Tempi strani
Sono tempi strani i nostri, caratterizzati dall’abuso della parola, un abuso indiscriminato, superficiale e pericoloso che ha creato vuoti enormi nei quali rischia di scomparire ogni tipo di verità e di fatto, un vuoto nel quale si allargano e si rafforzano tutti coloro che, lucrando sulla falsità e sull’inganno puntano al controllo e al potere.
Da una crisi economica strutturale che si è palesata nel 2008, nessuno è voluto realmente uscire, tutti si sono tenuti ben lontano dalla proposta di soluzioni reali, concrete. Davanti ad un tracollo epocale di un sistema che avrebbe dovuto mettere sotto gli occhi di tutti il fallimento di un capitalismo che, senza alcuna regola e senza alcun legame con la vita reale degli esseri umani, è diventato negli anni sempre più feroce, nessuno ha avuto il coraggio e la voglia di dare una nuova visione, un nuovo sogno, un nuovo conflitto da risolvere attraverso un nuovo compromesso tra capitale e lavoro che avrebbe ridato dignità e forza al lavoro, ristabilendo il predominio ai bisogni degli esseri umani sull’accumulazione di capitale.
Davanti al fallimento la sinistra o si è rintanata nella nostalgia di ideali ormai falliti o, peggio ancora, ha accettato in maniera supina le teorie mainstream della dottrina economica neoliberista, vedendo la salvezza nella deriva di un capitalismo senza regole, nel quale l’essere umano svolge un ruolo sociale sempre più marginale, schiacciato dai dati e dalle statistiche che raccontano un mondo sempre più ricco e sempre più felice.

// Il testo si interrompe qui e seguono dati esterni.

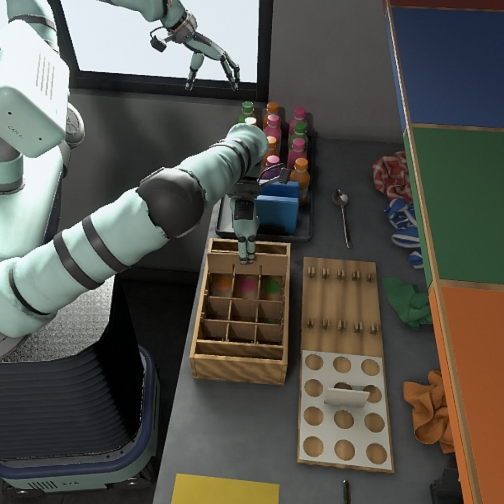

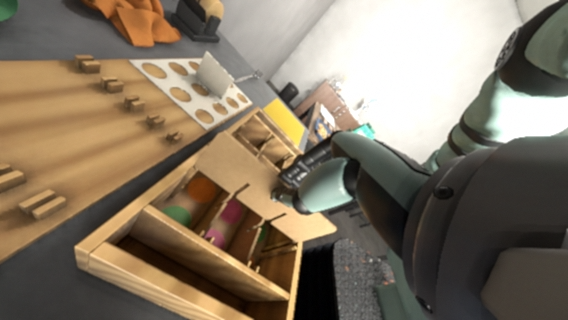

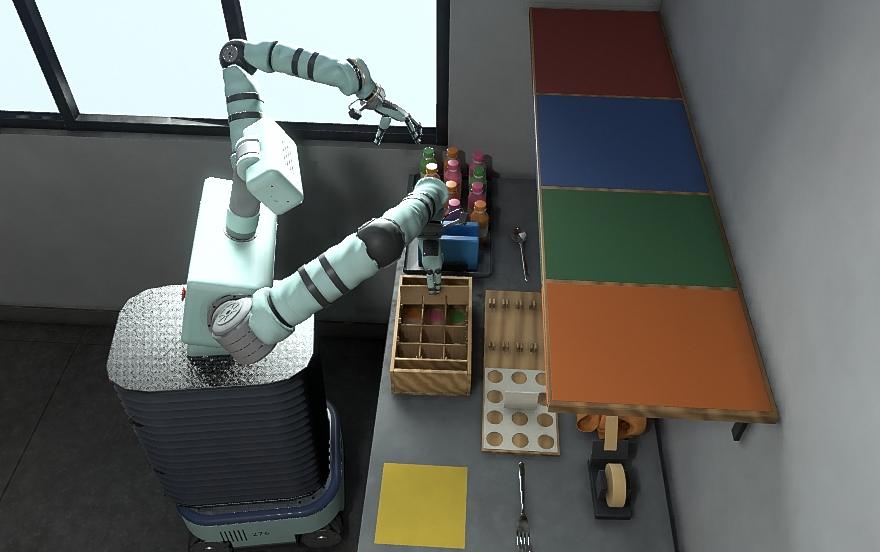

È mancata la capacità politica, culturale e innovativa di dare finalmente una visione nuova, ristabilendo la forza di un sogno. Un sogno che deve ripartire dalla costruzione di un sistema sociale più equo, nel quale non tutto può essere misurato secondo indici e numeri, nel quale la precarietà non può essere l’unico valore sul quale costruire i rapporti umani, nel quale ogni individuo può godere delle stesse opportunità e degli stessi diritti.

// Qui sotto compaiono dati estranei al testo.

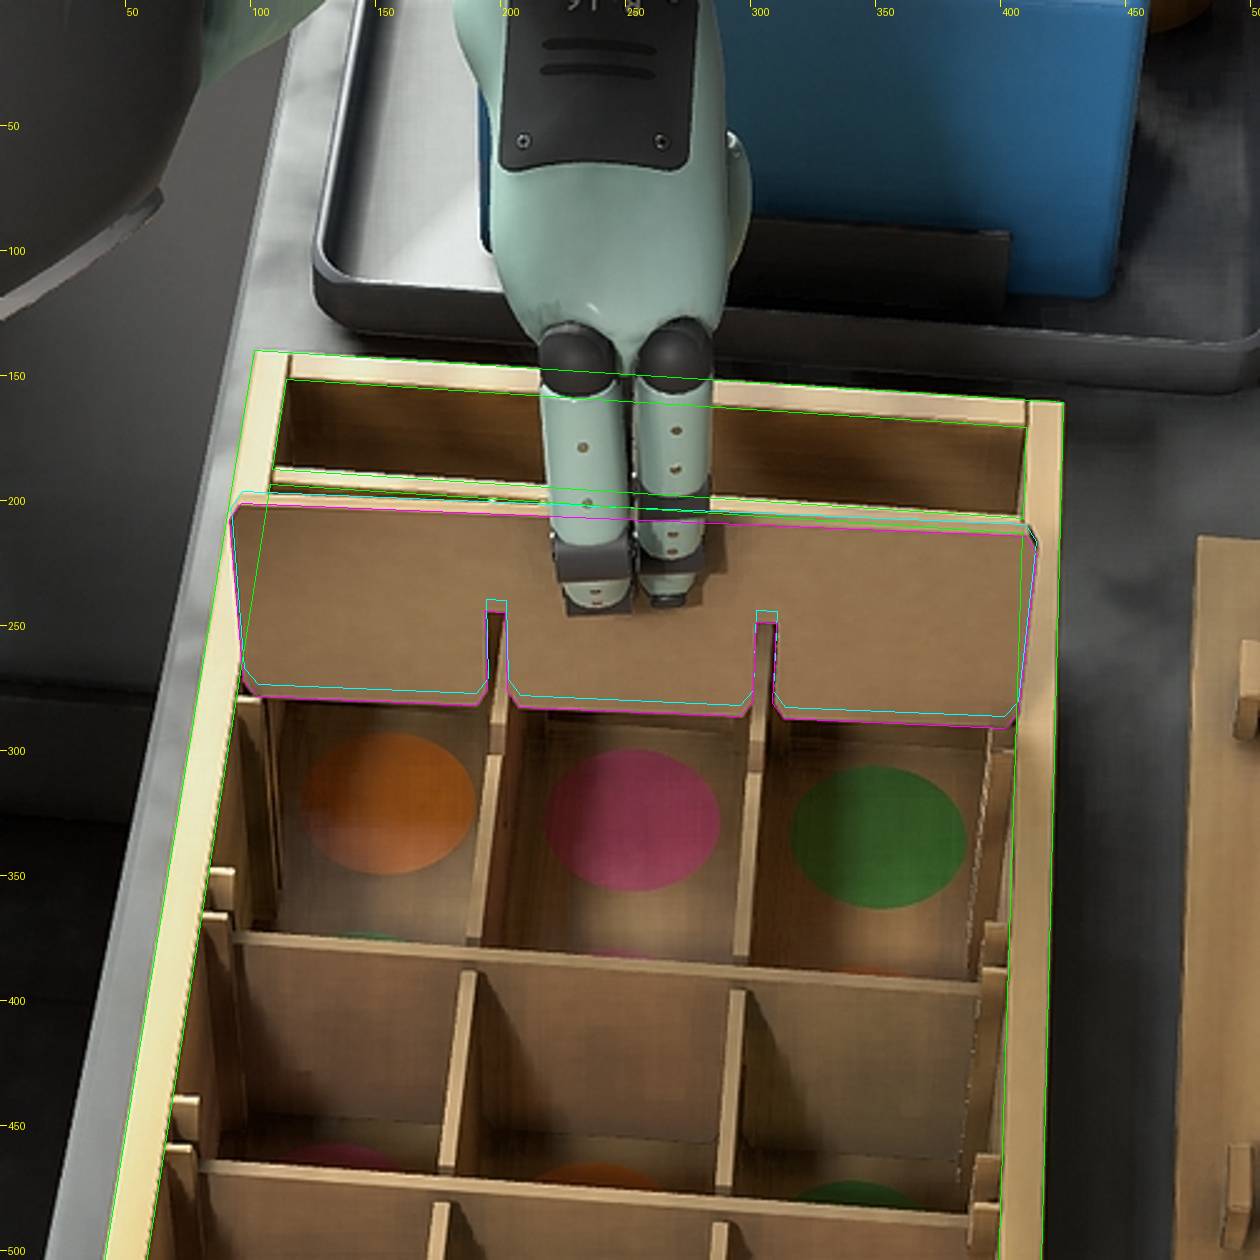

Davanti alle paure che corrono potenti nella società contemporanea la sinistra resta immobile e muta, incapace di dare soluzioni e risposte. A dare risposte immediate che riescono a soddisfare i bisogni di oggi, sono personaggi che cavalcano il momento, da Trump alla May, da Le Pen a Salvini, da de Magistris a Emiliano.
Alle paure e alla rabbia si trova un colpevole che può essere il profugo, l’Islam, il messicano, il cinese o i poteri forti. Tutti in cerca di un nemico, tutti pronti a scaricare le responsabilità su altri, tutti pronti a seguire la rabbia e la disperazione, nessuno purtroppo ha le capacità o forse la voglia di curare quella rabbia, di dare un sogno di speranza e di futuro a tutti coloro che oggi si sentono spaventai ed esclusi. Le paure andrebbero trasformate in speranze e la rabbia in azione, in partecipazione. La politica andrebbe riportata sul piano del cambiamento dell’attuale sistema sociale, economico e politico.

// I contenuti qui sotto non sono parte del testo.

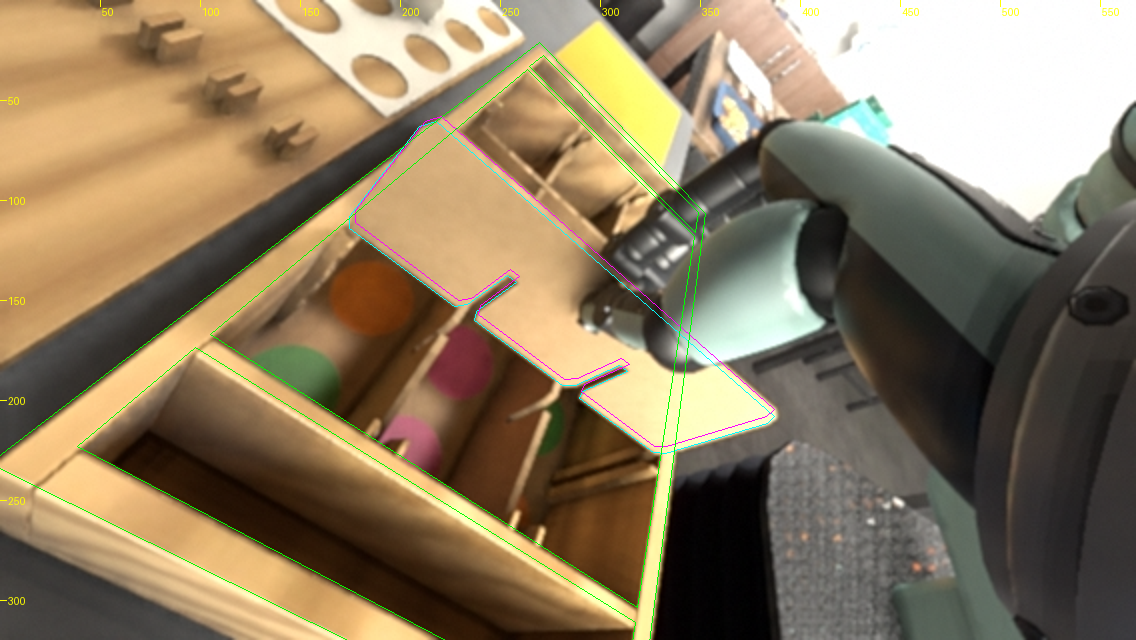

Fin quando ci si nasconderà dietro muri di idiozie urlate, fin quando si farà a gara ad inseguire una piazza, una protesta, un disagio per sfruttarne la forza e la potenza per meri scopi di consenso, non ci sarà futuro perché, quando ognuno si sarà barricato nella sua stanza e non sarà rimasto nessuno verso il quale proiettare la propria rabbia e le proprie frustrazioni, non ci sarà più nessun nemico e nessuna soluzione.
Non saranno i nostalgici incontri con le bandiere rosse ed i vecchi inni a risollevare le sorti del nostro pianeta. Non saranno le manifestazioni contro un governo, contro una riforma o contro un politico ad aprire un dibattito epocale attraverso il quale ristabilire i termini e gli equilibri di un nuovo sistema politico e sociale.
Il tempo è scaduto e l’avanzata dei movimenti xenofobi, fascisti e razzisti in tutto il mondo è un dato con il quale già bisogna fare i conti. Arginarlo non può essere la soluzione.
Bisogna batterlo, ed è possibile farlo solo togliendogli il terreno delle risposte, ricominciando a parlare e convincere gli ultimi per mostrargli che possono diventare primi. Questa è la sfida che oggi deve essere affrontata, una sfida che però avrebbe bisogno di una classe dirigente su scale globale capace, con basi forti e con lo sguardo proiettato al futuro. Purtroppo di classe dirigente in giro per il mondo non se ne vede molta.